The regulator of this broker is CySEC. The broker offers a convenient and safe service for investing in PAMM accounts, plus it can copy trades.
The regulator of this broker is BVI FSC and the minimum deposit for the investment segment is $10. Modern PAMM and auto trading services are offered.
How to Minimize Forex Risks for the Investor?
Today, an investor in the Forex market has many more opportunities to minimize risks than 5-10 years ago. Some mechanisms are universal. Below, is a basic list of solutions to reduce, and sometimes eliminate, trade and non-trade risks:
you can invest not in a specific PAMM or LAMM account, but in an investment portfolio prepared by a broker to make up for the loss on one account with profits from other accounts;
it is important to carefully select a Forex broker because you will be increasing or decreasing investment risks depending directly on its reliability and the opportunities it provides;
it is necessary to constantly monitor the global economic situation, follow the news and, if possible, receive advice from more experienced traders;
The trader and the investor need to listen to their intuition, which naturally intensifies over time, and which allows you to avoid non-trading risks.

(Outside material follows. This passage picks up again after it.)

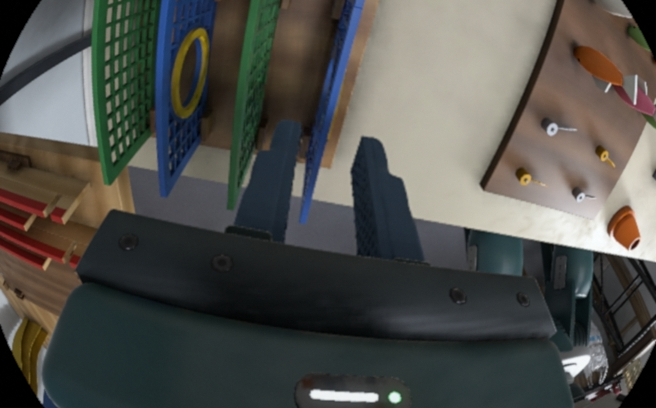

For PAMM or LAMM accounts, it is important and necessary to use portfolios. Indeed, it is obligatory for novice investors. You can create your own portfolios by selecting top managers based on their broker ratings.
You can, for example, use one manager who specializes in a standard euro/dollar pair, and another broker who specializes in trading precious metals. Then, if the foreign exchange market is destabilized by a crisis, you are unlikely to lose funds invested in precious metals. Moreover, you may win.

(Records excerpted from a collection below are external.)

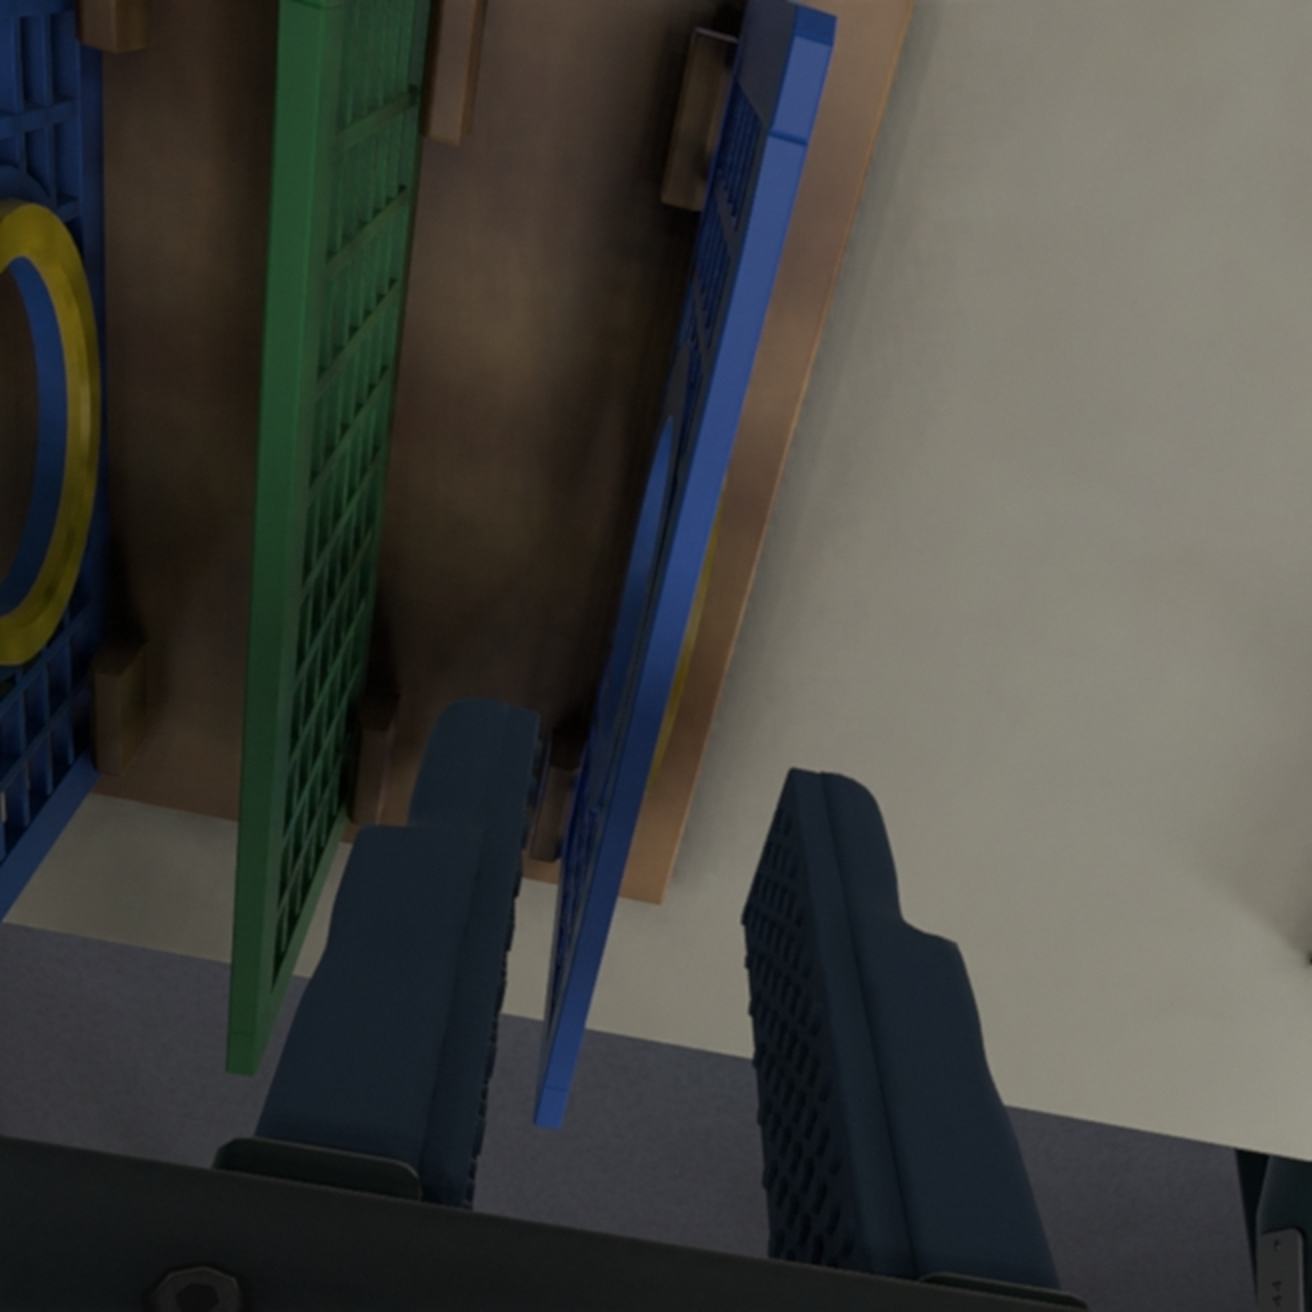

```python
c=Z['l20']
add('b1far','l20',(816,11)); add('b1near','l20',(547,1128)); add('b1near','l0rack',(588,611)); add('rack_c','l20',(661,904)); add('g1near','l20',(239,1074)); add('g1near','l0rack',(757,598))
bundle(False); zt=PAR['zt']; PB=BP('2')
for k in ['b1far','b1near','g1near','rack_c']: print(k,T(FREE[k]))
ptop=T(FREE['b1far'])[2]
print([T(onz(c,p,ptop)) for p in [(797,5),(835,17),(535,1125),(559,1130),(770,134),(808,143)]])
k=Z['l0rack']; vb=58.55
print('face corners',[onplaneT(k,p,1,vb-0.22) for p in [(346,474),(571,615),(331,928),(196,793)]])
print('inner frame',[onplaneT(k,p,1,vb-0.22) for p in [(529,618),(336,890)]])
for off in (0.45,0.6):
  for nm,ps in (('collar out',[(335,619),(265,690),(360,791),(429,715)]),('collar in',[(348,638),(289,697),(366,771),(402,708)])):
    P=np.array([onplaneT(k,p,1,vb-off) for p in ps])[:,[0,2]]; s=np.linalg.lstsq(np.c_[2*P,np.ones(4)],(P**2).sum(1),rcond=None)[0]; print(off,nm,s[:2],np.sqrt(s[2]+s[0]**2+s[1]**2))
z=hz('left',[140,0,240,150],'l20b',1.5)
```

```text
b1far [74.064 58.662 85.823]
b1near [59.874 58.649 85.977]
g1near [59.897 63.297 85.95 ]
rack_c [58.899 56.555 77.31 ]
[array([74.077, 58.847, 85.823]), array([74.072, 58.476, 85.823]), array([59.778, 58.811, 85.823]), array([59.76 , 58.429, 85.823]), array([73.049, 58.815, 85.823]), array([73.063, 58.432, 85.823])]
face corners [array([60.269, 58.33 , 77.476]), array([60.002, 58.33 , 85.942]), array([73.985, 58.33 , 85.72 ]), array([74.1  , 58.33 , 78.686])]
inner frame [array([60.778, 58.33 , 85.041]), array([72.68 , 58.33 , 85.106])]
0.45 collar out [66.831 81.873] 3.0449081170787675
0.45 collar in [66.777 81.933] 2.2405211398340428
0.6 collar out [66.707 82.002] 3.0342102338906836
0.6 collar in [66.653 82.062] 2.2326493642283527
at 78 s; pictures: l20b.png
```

An alternative way to get a portfolio to reduce investment risks is to adopt a ready-made portfolio. Many brokers provide investors with free portfolios set up to achieve different goals.
Risks are diversified in independent trading by applying three components — (i) competent and meticulous elaboration of a trading strategy; (ii) monitoring global political and economic news; and (iii) obtaining advice from professional traders. Sometimes brokers provide such advice for free, but more often it is a paid service that pays for itself.

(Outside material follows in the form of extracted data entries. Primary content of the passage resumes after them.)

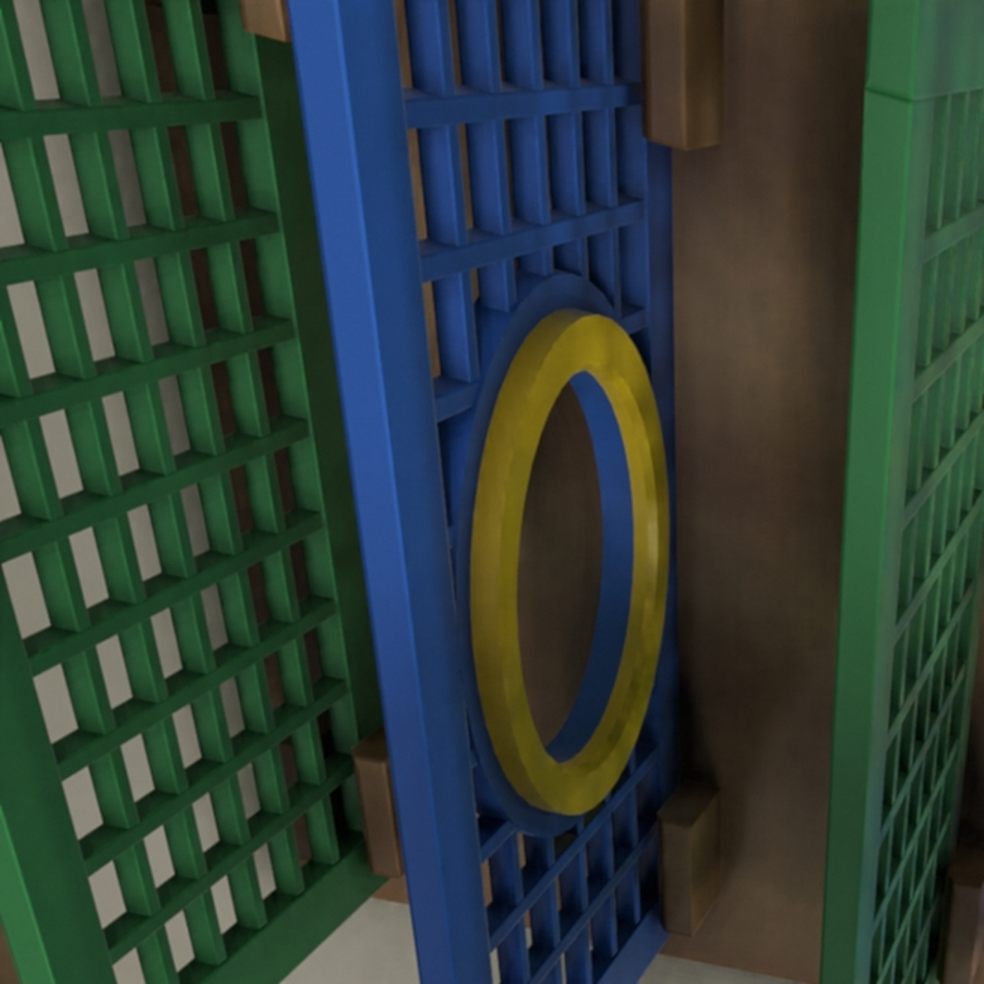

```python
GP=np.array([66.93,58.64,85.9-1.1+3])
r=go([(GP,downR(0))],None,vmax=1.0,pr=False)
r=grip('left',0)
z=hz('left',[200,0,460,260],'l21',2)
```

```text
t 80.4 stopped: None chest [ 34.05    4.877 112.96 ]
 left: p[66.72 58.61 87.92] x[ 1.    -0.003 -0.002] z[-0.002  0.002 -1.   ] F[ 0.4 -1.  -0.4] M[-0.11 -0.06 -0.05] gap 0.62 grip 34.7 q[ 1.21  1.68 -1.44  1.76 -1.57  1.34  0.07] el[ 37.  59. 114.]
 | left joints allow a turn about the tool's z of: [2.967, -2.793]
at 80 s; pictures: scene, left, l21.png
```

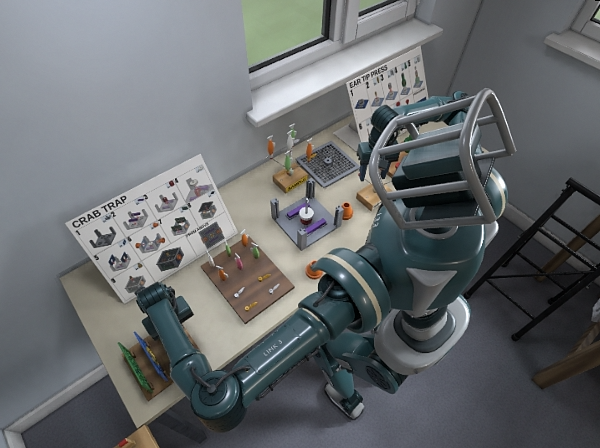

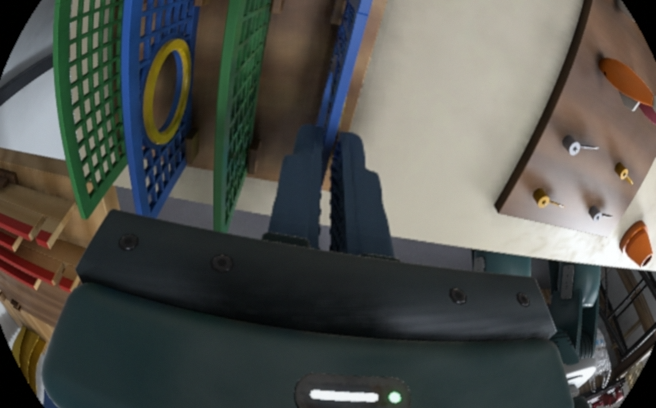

Minimizing risks when investing in trusts presents two options. The first is do not invest your funds with little-known private traders. Instead, do so with employees of licensed and established brokerage companies that provide such services. The second option is to carefully learn ratings and statistics of the top traders, choosing only the most reliable. Of course, it’s more profitable to use both options at once.
FAQs about Forex Trading Risks
What is more profitable - trading or investing?
Only 11-25% of the total number of novice traders become successful. For Forex investors, this figure is almost 40%. In terms of profit, both options can give good income, the difference is that investing is a passive income.
What type of Forex investing is best?
All investment options are currently popular — PAMM, MAM, and RAMM accounts; LAMM systems; trust management; auto trading (copying trades based on providers' signals). Each option has distinct advantages, as well as risks, and is selected based on the personal preferences of the investor.
How realistic is it to reduce risks when investing?
Very. Choosing a reliable broker and successful managers, allocating capital between several accounts, monitoring news, and the global market. Several other methods can help to significantly reduce trading and non-trading risks.
How to choose a good broker?
Top brokers may be analyzed according to the following indicators: (i) experience in the Forex market; (ii) trading instruments; (iii) trading conditions; (iv) regulations (e.g., licensing); and (v) advantages of investment programs. To simplify the task, you can use the ratings of the independent Traders Union.